FastPatch

CoreOS is reliably updated via a continous stream of updates

Our Update Philosophy

We believe that frequent, reliable updates are critical to good security. Unfortunately, existing configuration management tools often encounter inconsistent state from machine to machine within a large cluster. This makes running an update on large production deployments even more complex.

CoreOS minimizes the complexity of an update by compartmentalizing each entity that normally needs to be updated: the operating system, application code, and simple configuration values.

Operating System

CoreOS updates are consistent through our use of FastPatch, an active-passive root partition scheme. We update the entire OS as a single unit, instead of package by package.

All CoreOS machines have access to the public Update Service to receive timely updates as soon as they are available. The CoreOS Engineering team manages this service, including the promotion of versions from channel to channel as well as how quickly each update is released. These updates will always be available to all users, regardless of their status as CoreOS customers.

Your engineering team can select specific release channels to deploy and control how your clusters apply updates with update strategies.

Managed Linux customers have access to an additional tool, CoreUpdate, a hosted dashboard that allows for full control over access and downloading of updates. CoreUpdate allows you to create custom channels in addition to the default channels and configure your own roll-out rates.

Read more about CoreUpdate
CoreUpdate screenshot showing a rolling update in progress.

Application Code

By deploying and running your code in containers, each application is packaged with all of its dependencies. This eliminates dependency conflicts and extensive test cases. Containers can be shipped from dev → test → production and will be bit for bit identical in either environment.

Container isolation means you can update each application independently of each other with ease. Even the most poorly coded application can't harm another running on the same machine.

Read more about docker + CoreOS

Configuration Values

Distributed platforms contain hundreds of configuration values. Every cache setting, database address, firewall rule and rate-limit needs to be stored somewhere. Traditionally you update these values via Chef or Puppet. But, you can't audit the state of hundreds of machines before you execute your single config change. What if you triggered a library upgrade on a machine that was missed on the last run?

To solve this problem, CoreOS provides distributed configuration with etcd. A single config value can be changed atomically, and only applications that are listening for that change will be affected. Each application can decide how to react to a value changing, and that logic can be updated independently of other applications.

Read more about etcd + CoreOS

How Operating System Updates Work

CoreOS updates employ a dual-partion scheme that operates differently than most Linux distributions. Instead of updating a single package at a time, CoreOS downloads an entirely new root filesystem and installs it to the passive partition. After the next reboot, CoreOS will be running the latest version.

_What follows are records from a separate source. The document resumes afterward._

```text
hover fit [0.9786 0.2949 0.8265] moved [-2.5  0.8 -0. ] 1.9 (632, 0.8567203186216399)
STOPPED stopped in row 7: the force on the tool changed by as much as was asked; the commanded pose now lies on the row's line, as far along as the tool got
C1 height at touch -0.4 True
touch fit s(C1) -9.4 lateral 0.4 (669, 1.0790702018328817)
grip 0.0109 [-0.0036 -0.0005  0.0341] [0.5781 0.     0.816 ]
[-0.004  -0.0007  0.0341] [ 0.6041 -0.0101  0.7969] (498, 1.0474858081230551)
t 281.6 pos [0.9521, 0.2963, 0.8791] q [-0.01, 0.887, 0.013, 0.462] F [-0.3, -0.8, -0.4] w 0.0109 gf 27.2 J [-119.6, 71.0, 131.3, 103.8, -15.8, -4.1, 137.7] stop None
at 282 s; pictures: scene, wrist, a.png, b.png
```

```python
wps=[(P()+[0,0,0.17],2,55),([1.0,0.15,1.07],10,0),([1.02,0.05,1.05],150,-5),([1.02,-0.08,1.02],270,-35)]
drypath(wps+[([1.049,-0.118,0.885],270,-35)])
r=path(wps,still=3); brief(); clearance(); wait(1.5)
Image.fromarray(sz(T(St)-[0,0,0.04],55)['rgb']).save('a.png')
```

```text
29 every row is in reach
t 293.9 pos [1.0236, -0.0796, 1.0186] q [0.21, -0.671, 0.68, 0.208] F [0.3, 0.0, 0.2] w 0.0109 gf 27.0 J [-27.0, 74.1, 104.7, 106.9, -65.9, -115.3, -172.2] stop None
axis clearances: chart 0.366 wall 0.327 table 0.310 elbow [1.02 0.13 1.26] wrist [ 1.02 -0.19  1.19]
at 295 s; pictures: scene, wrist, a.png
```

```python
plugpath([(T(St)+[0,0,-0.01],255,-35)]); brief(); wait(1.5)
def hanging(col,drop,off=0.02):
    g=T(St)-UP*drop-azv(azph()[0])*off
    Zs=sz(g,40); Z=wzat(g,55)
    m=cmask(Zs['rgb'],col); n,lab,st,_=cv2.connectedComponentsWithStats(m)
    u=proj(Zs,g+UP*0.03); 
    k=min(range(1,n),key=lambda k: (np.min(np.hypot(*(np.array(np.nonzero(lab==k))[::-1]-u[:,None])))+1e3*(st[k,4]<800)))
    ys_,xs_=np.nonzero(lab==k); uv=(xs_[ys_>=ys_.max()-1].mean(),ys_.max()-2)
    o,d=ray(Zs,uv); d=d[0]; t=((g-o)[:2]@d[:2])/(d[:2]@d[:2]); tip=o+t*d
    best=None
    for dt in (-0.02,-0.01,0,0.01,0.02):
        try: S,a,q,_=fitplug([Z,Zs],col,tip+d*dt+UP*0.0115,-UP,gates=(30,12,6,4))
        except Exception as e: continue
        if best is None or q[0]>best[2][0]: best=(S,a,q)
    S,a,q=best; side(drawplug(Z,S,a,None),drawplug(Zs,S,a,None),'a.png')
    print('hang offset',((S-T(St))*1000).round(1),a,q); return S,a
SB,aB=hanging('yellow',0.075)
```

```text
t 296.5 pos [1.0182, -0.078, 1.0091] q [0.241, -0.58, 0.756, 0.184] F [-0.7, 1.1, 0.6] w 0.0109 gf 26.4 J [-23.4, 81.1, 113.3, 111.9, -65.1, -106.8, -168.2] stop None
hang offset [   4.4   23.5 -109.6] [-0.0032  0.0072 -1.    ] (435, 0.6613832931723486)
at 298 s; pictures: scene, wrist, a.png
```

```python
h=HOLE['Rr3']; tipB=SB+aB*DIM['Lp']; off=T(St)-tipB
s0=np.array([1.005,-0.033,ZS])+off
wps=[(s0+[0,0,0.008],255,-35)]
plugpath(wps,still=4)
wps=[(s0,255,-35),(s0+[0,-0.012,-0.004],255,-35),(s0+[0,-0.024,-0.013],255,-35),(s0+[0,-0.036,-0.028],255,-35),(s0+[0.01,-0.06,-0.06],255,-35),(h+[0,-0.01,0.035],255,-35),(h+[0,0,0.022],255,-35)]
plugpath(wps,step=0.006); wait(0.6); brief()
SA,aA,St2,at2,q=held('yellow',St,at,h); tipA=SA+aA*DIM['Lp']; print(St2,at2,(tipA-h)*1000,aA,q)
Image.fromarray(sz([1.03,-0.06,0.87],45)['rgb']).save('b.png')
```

The dual-partition scheme has many benefits over an in-place upgrade:

  • Safe Roll Back
    The previous, known-to-be-stable version of the operating system is still on the first partition. CoreOS has a built-in failsafe to revert to this partition if an upgrade results in an unstable state. This process can also be executed manually.
  • Signed and Verified
    Each boot partition is read-only, which makes it easy to verify that each download is complete and hasn't been modified in transit.
  • Extremely Fast Execution
    CoreOS boots extremely fast due to its small size. Executing an update requires a reboot which takes just a few seconds, meaning less interruption for your applications. Platforms that support kexec can skip the bootloader process, decreasing reboot time further.

Our update system is based on Google's open-source project, Omaha, that powers updates for the Chrome browser, Chrome OS, Google Earth and more. It features advanced population control and grouping functionality that takes the guesswork out of a rolling upgrade throughout the fleet.

Technical Details

A B Data Update
CoreOS is currently booted off partition A. An update is installed onto partition B.
A B Data
Machine is rebooted onto the B partition.

Initially, your system is booted into the root A partition and CoreOS begins talking to the update service to find out about new updates. If there is an update available it is downloaded and installed to root B. To ensure we don’t disrupt your application, we rate limit the disk and network I/O this process is allowed to use with Linux cgroups.

Using this dual-root scheme is an improvement on the existing workflow of yum or apt-get. Using these tools during upgrading has been known to cause the package manager to force daemons to use new libraries or move configuration files around. With CoreOS, a system update is an atomic operation that can be rolled back.

On CoreOS, the root partition you are running against isn’t modified and your server is never in an unstable or partially upgraded state. To finish off the upgrade, reboot the machine and in a few seconds you will start running on root B with a freshly updated system.